In my world there is generally enough trade that Non magical goods can be sold off fairly easily for 50% of purchase price. Gems & jewelry goes for 75%. Art objects and magic are different. First given the suggested costs of magic and the costs of making the item that are given making magic is generally a loosing deal - they sell for less than the cost to make unless you get some really good rolls on the sell price. If you’re trying to discourage making items that makes sense but not for anything else. So I built my own tables of cost to make, cost of item and rarity of item ( let’s get real an item like a ring of protection that adds to both AC and saves should not be more than uncommon as lots of folks are going to want one and every class can use one causing competition for them and driving the prices up. Special use items like a trident of fish command might actually not cost that much to make but are very rare because they are so seldom made but the cost to buy may be low because the shop/person selling just wants to move it along and clear enventory space. Hiring some one to make such items generally costs at least double the cost to make as the person wants to be well paid for their efforts. I also have a continent spanning organization that specializes in buying and selling high value items, artwork and magic as well as contracting for production of such items on request. They run auction houses in the larger cities. You can sell the item to the group for 75% of estimated value and they then take the risk or you can put it up for auction with them taking a 10% fee for the auction and security of the item but items can earn over 100% of asking price- sometimes well over. Players can choose how they want to deal.

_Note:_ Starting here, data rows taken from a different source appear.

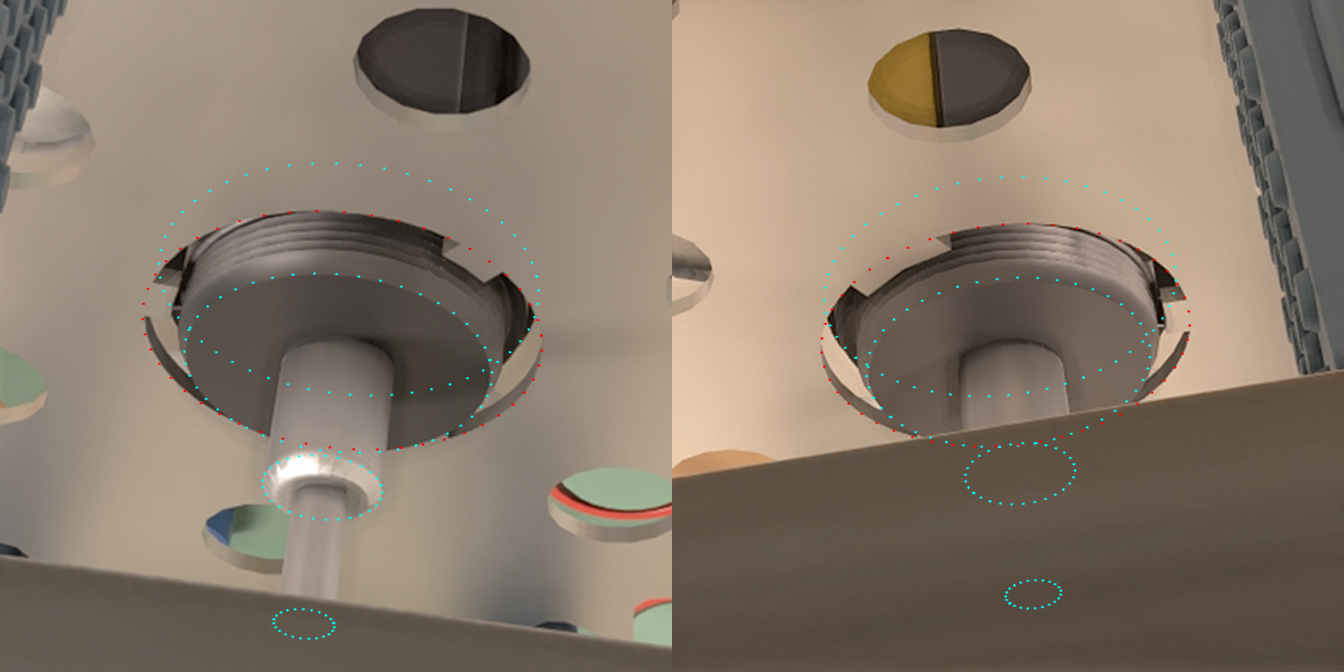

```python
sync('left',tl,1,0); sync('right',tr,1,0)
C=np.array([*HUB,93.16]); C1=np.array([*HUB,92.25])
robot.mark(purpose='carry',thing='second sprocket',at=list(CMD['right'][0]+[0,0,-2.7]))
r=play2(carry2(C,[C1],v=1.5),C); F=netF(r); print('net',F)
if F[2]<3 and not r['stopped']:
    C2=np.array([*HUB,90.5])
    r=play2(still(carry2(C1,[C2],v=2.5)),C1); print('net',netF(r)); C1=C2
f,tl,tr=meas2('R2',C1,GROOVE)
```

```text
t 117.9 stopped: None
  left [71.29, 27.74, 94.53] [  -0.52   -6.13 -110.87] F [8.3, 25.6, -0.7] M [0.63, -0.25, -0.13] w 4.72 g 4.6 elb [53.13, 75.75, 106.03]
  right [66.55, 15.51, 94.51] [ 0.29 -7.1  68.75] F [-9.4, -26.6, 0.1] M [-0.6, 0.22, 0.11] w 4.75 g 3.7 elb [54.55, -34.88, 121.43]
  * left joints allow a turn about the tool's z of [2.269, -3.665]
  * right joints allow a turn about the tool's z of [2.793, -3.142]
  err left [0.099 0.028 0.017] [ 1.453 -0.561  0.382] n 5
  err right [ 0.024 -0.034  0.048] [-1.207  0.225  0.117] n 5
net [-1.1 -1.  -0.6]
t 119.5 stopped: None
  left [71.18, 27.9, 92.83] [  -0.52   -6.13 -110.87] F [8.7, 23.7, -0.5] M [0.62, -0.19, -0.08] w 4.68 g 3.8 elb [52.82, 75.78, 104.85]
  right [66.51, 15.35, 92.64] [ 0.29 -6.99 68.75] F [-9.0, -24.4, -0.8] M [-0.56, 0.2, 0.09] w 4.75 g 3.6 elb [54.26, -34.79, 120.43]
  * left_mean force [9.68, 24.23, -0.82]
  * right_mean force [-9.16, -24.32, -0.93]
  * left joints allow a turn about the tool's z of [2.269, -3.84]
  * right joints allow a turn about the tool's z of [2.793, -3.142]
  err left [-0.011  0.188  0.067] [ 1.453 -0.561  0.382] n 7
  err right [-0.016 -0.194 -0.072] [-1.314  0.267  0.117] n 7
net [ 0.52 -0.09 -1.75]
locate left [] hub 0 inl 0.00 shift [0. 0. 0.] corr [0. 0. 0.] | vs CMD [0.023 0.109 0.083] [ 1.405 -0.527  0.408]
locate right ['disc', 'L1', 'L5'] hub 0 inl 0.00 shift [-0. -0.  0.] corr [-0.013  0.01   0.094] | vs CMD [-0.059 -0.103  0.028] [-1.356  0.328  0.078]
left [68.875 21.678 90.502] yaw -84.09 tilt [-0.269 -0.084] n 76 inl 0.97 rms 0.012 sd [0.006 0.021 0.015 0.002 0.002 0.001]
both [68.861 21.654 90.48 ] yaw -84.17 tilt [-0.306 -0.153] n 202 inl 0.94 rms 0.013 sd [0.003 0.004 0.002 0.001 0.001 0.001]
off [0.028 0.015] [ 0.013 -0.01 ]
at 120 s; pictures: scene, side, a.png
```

My advice is to ... do whatever your players find fun.
But more realistically, I believe that if the characters are doing a thing, it should advance SOME kind of plot. It could be a side story, it could be to seed them with rumors to pursue, it could be to release some kind of evil onto the town (as can happen when the cleric smashes a magic 8 ball that contains the soul of a necromancer). There are all kinds of things you can do to make the "selling of goods" interesting.
For my money, on the other hand, I'd rather spend 5 minutes doing a quick cash tally and conversion, then to make them play out selling off every piece of art they got. That said, I would never trivialize GETTING the artwork out of the dungeon. Yes, this painting is worth 2000 gp. It's also 4x6feet in a 40 lb gilded frame. Tell me again your plan for getting it out safely?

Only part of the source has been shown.